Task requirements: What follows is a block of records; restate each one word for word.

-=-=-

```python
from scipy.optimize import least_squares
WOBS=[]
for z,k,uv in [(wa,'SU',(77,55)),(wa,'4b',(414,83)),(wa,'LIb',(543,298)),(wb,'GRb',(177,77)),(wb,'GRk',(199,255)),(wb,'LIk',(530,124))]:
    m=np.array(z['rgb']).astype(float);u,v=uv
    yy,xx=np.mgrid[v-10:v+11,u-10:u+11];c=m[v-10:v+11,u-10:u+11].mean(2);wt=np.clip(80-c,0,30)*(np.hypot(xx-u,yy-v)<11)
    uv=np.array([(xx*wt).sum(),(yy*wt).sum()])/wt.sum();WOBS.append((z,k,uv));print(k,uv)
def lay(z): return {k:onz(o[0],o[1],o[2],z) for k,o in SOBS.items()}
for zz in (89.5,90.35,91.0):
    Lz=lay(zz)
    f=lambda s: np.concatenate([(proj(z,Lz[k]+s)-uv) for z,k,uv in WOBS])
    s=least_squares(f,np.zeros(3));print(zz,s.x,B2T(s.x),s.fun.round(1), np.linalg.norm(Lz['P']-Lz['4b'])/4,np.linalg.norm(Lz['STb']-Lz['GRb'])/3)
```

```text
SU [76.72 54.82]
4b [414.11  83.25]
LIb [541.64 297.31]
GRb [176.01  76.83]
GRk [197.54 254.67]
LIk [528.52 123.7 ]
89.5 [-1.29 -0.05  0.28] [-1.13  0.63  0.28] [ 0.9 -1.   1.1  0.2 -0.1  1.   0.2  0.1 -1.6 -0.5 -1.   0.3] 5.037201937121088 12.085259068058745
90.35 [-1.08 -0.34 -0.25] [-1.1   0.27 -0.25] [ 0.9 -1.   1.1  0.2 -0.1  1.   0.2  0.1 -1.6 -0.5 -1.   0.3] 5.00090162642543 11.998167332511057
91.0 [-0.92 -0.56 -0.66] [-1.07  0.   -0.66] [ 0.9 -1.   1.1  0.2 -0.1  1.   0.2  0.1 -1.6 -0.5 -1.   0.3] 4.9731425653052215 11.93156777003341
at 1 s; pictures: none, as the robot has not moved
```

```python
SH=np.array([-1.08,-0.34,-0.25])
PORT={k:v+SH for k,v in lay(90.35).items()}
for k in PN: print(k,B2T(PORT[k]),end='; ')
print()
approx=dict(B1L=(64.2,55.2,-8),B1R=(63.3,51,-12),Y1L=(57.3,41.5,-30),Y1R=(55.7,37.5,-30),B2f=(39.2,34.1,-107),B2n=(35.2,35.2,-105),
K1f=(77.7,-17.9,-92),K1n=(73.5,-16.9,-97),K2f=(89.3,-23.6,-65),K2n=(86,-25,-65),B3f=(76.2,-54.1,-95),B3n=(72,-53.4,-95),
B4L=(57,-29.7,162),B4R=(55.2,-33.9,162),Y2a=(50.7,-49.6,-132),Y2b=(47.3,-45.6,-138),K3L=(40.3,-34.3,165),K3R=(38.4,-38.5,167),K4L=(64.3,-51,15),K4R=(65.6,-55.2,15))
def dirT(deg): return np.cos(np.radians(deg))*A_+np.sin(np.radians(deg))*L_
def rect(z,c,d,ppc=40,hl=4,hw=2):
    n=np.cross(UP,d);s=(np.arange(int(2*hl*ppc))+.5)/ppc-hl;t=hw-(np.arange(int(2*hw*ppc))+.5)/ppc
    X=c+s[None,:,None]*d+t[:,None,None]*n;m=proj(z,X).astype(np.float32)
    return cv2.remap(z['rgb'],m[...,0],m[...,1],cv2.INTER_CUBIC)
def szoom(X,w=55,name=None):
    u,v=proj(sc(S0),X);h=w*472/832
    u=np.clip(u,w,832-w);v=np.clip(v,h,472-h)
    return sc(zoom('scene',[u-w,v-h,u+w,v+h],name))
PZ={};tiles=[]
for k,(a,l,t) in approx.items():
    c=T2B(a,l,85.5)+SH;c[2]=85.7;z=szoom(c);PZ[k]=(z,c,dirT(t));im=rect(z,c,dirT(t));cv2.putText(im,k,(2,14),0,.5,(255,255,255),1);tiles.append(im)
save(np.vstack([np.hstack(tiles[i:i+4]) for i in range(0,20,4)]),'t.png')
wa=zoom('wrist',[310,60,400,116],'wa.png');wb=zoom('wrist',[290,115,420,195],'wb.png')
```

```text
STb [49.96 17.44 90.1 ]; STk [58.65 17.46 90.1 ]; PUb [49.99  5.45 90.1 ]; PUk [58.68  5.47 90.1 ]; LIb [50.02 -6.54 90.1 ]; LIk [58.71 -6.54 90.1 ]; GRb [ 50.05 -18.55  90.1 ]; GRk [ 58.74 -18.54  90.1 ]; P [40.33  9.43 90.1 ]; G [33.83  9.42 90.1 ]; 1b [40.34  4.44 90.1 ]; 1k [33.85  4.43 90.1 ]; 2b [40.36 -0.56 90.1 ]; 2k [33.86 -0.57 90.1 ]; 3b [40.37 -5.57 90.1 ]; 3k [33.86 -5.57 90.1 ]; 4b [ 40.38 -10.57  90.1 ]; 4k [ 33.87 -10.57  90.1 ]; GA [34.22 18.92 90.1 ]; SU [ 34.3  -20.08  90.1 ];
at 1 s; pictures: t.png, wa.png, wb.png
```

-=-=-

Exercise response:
```python
from scipy.optimize import least_squares
WOBS=[]
for z,k,uv in [(wa,'SU',(77,55)),(wa,'4b',(414,83)),(wa,'LIb',(543,298)),(wb,'GRb',(177,77)),(wb,'GRk',(199,255)),(wb,'LIk',(530,124))]:
    m=np.array(z['rgb']).astype(float);u,v=uv
    yy,xx=np.mgrid[v-10:v+11,u-10:u+11];c=m[v-10:v+11,u-10:u+11].mean(2);wt=np.clip(80-c,0,30)*(np.hypot(xx-u,yy-v)<11)
    uv=np.array([(xx*wt).sum(),(yy*wt).sum()])/wt.sum();WOBS.append((z,k,uv));print(k,uv)
def lay(z): return {k:onz(o[0],o[1],o[2],z) for k,o in SOBS.items()}
for zz in (89.5,90.35,91.0):
    Lz=lay(zz)
    f=lambda s: np.concatenate([(proj(z,Lz[k]+s)-uv) for z,k,uv in WOBS])
    s=least_squares(f,np.zeros(3));print(zz,s.x,B2T(s.x),s.fun.round(1), np.linalg.norm(Lz['P']-Lz['4b'])/4,np.linalg.norm(Lz['STb']-Lz['GRb'])/3)
```

```text
SU [76.72 54.82]
4b [414.11  83.25]
LIb [541.64 297.31]
GRb [176.01  76.83]
GRk [197.54 254.67]
LIk [528.52 123.7 ]
89.5 [-1.29 -0.05  0.28] [-1.13  0.63  0.28] [ 0.9 -1.   1.1  0.2 -0.1  1.   0.2  0.1 -1.6 -0.5 -1.   0.3] 5.037201937121088 12.085259068058745
90.35 [-1.08 -0.34 -0.25] [-1.1   0.27 -0.25] [ 0.9 -1.   1.1  0.2 -0.1  1.   0.2  0.1 -1.6 -0.5 -1.   0.3] 5.00090162642543 11.998167332511057
91.0 [-0.92 -0.56 -0.66] [-1.07  0.   -0.66] [ 0.9 -1.   1.1  0.2 -0.1  1.   0.2  0.1 -1.6 -0.5 -1.   0.3] 4.9731425653052215 11.93156777003341
at 1 s; pictures: none, as the robot has not moved
```

```python
SH=np.array([-1.08,-0.34,-0.25])
PORT={k:v+SH for k,v in lay(90.35).items()}
for k in PN: print(k,B2T(PORT[k]),end='; ')
print()
approx=dict(B1L=(64.2,55.2,-8),B1R=(63.3,51,-12),Y1L=(57.3,41.5,-30),Y1R=(55.7,37.5,-30),B2f=(39.2,34.1,-107),B2n=(35.2,35.2,-105),
K1f=(77.7,-17.9,-92),K1n=(73.5,-16.9,-97),K2f=(89.3,-23.6,-65),K2n=(86,-25,-65),B3f=(76.2,-54.1,-95),B3n=(72,-53.4,-95),
B4L=(57,-29.7,162),B4R=(55.2,-33.9,162),Y2a=(50.7,-49.6,-132),Y2b=(47.3,-45.6,-138),K3L=(40.3,-34.3,165),K3R=(38.4,-38.5,167),K4L=(64.3,-51,15),K4R=(65.6,-55.2,15))
def dirT(deg): return np.cos(np.radians(deg))*A_+np.sin(np.radians(deg))*L_
def rect(z,c,d,ppc=40,hl=4,hw=2):
    n=np.cross(UP,d);s=(np.arange(int(2*hl*ppc))+.5)/ppc-hl;t=hw-(np.arange(int(2*hw*ppc))+.5)/ppc
    X=c+s[None,:,None]*d+t[:,None,None]*n;m=proj(z,X).astype(np.float32)
    return cv2.remap(z['rgb'],m[...,0],m[...,1],cv2.INTER_CUBIC)
def szoom(X,w=55,name=None):
    u,v=proj(sc(S0),X);h=w*472/832
    u=np.clip(u,w,832-w);v=np.clip(v,h,472-h)
    return sc(zoom('scene',[u-w,v-h,u+w,v+h],name))
PZ={};tiles=[]
for k,(a,l,t) in approx.items():
    c=T2B(a,l,85.5)+SH;c[2]=85.7;z=szoom(c);PZ[k]=(z,c,dirT(t));im=rect(z,c,dirT(t));cv2.putText(im,k,(2,14),0,.5,(255,255,255),1);tiles.append(im)
save(np.vstack([np.hstack(tiles[i:i+4]) for i in range(0,20,4)]),'t.png')
wa=zoom('wrist',[310,60,400,116],'wa.png');wb=zoom('wrist',[290,115,420,195],'wb.png')
```

```text
STb [49.96 17.44 90.1 ]; STk [58.65 17.46 90.1 ]; PUb [49.99  5.45 90.1 ]; PUk [58.68  5.47 90.1 ]; LIb [50.02 -6.54 90.1 ]; LIk [58.71 -6.54 90.1 ]; GRb [ 50.05 -18.55  90.1 ]; GRk [ 58.74 -18.54  90.1 ]; P [40.33  9.43 90.1 ]; G [33.83  9.42 90.1 ]; 1b [40.34  4.44 90.1 ]; 1k [33.85  4.43 90.1 ]; 2b [40.36 -0.56 90.1 ]; 2k [33.86 -0.57 90.1 ]; 3b [40.37 -5.57 90.1 ]; 3k [33.86 -5.57 90.1 ]; 4b [ 40.38 -10.57  90.1 ]; 4k [ 33.87 -10.57  90.1 ]; GA [34.22 18.92 90.1 ]; SU [ 34.3  -20.08  90.1 ];
at 1 s; pictures: t.png, wa.png, wb.png
```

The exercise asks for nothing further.